Маленькая, теплая и отвратительно влажная рука пожала руку Тургенева.
– Согласитесь сами, – сказал Тургенев, – что средство, которое вы выбрали для знакомства со мной, скорее пригодно для агента секретной полиции, чем для автора столь достойного. Пеняйте на себя, сударь, ежели неудача вашей пиесы вынудила меня к нечаянной откровенности. Обижать вас я не хотел, но и знакомства продолжать не намерен.
– Молодой человек, – сказал с внезапной наглостью Коцебу, переходя на русский язык, – в вашем хорошем русском языке есть поговорка: «Насильно мил не будешь», и еще: «Прежде отца в петлю не суйся». Вам со мною знакомство иметь придется, даже если вы этого не захотите. И вы, и я имеете долг перед христианским отечеством всех народов. Борьба против духа свободолюбия, якобинства и безбожия французской революции вас обяжет почитать всякого, кто стоит на страже законной власти. – И, сгибая указательный палец в какой-то коготок, Коцебу с видом разъяренного педагога махал ручкой перед самым носом Тургенева. – Мы еще встретимся, молодой человек, – говорил он яростно, и потом, переходя на немецкий язык снова, так как перед ним показались капельдинеры с почтительными поклонами, он произнес: – Будьте почтительны, ведь я тайный советник его величества прусского короля, – и повернулся к Тургеневу спиной.
– Фу, черт возьми! – говорил Тургенев, выходя на воздух и едва не попадая под колеса.

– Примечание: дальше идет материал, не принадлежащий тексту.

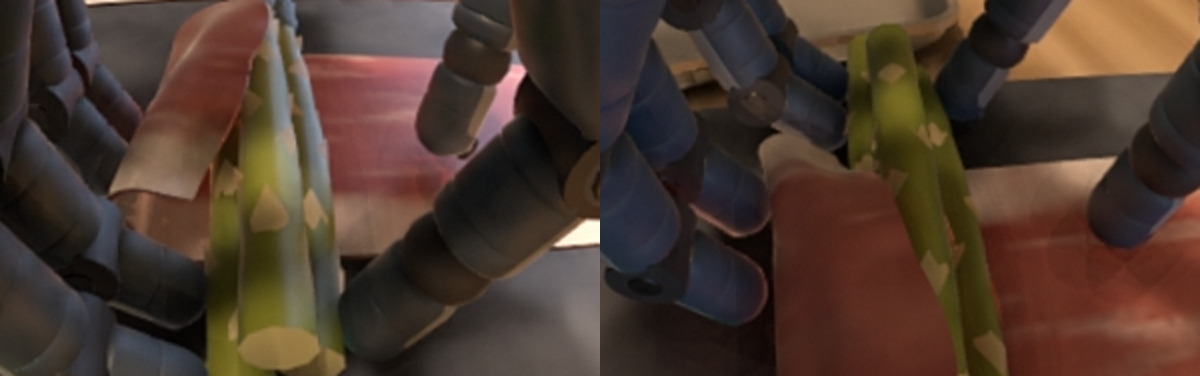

Карета остановилась. Смеющиеся, веселые глаза старика посмотрели на него сквозь стекло. Штейн открыл дверцу и пригласил Тургенева в карету. Он начал прямо с места в карьер:
– Ну вот, выяснилось все. Я получил частное письмо императора. Вот основание твердого мира в Европе. Первое, что представляется, есть – обезопашение Европы от Франции. Какое влияние имела Франция на судьбу Европы не только в политическом, но даже и в нравственном отношении! Итак, надобно, так сказать, обложить Францию сколь возможно более непреодолимыми границами. Такая граница всего нужнее со стороны Германии. Для сего всего, кажется, лучше и вернее противопоставить на берегах Рейна Франции германскую державу первого класса, которая бы во всякое время, при каждом покушении Франции, могла одна противиться сей последней державе. Для сего нужно пожертвовать несколькими мелкими владениями. Но все должно покориться великой цели независимости народов-владетелей или лишиться вследствие сей перемены земель своих. Можно частью вознаградить в других частях Европы или даже отставить с пенсионами. Династия, которая должна будет царствовать в сем новом воздушном королевстве, должна быть связана с одною из сильнейших держав в Европе не только узами политики, но также и узами родства. Такую же державу должно основать и в Италии. Для сего королевство там уже готово, а именно: итальянское королевство. В Голландии должно учредить династию, которая бы также была связана самыми тесными узами с одною из первейших европейских держав. Итак, на Рейне будут царствовать родственники императора российского, в Италии – родственники Австрии, в Голландии – родственники короля английского, английские принцы, или принцы дома Оранского, который сверх того связан и с прусским двором. В середине Германии могут существовать державы второго, третьего и так далее ранга: окруженные тремя первоклассными державами в самой Германии, они никогда не будут опасны для свободы сей земли и с сим вместе для свободы Европы. Et cette belle France[28] будет в клетке сама любоваться своею красотою.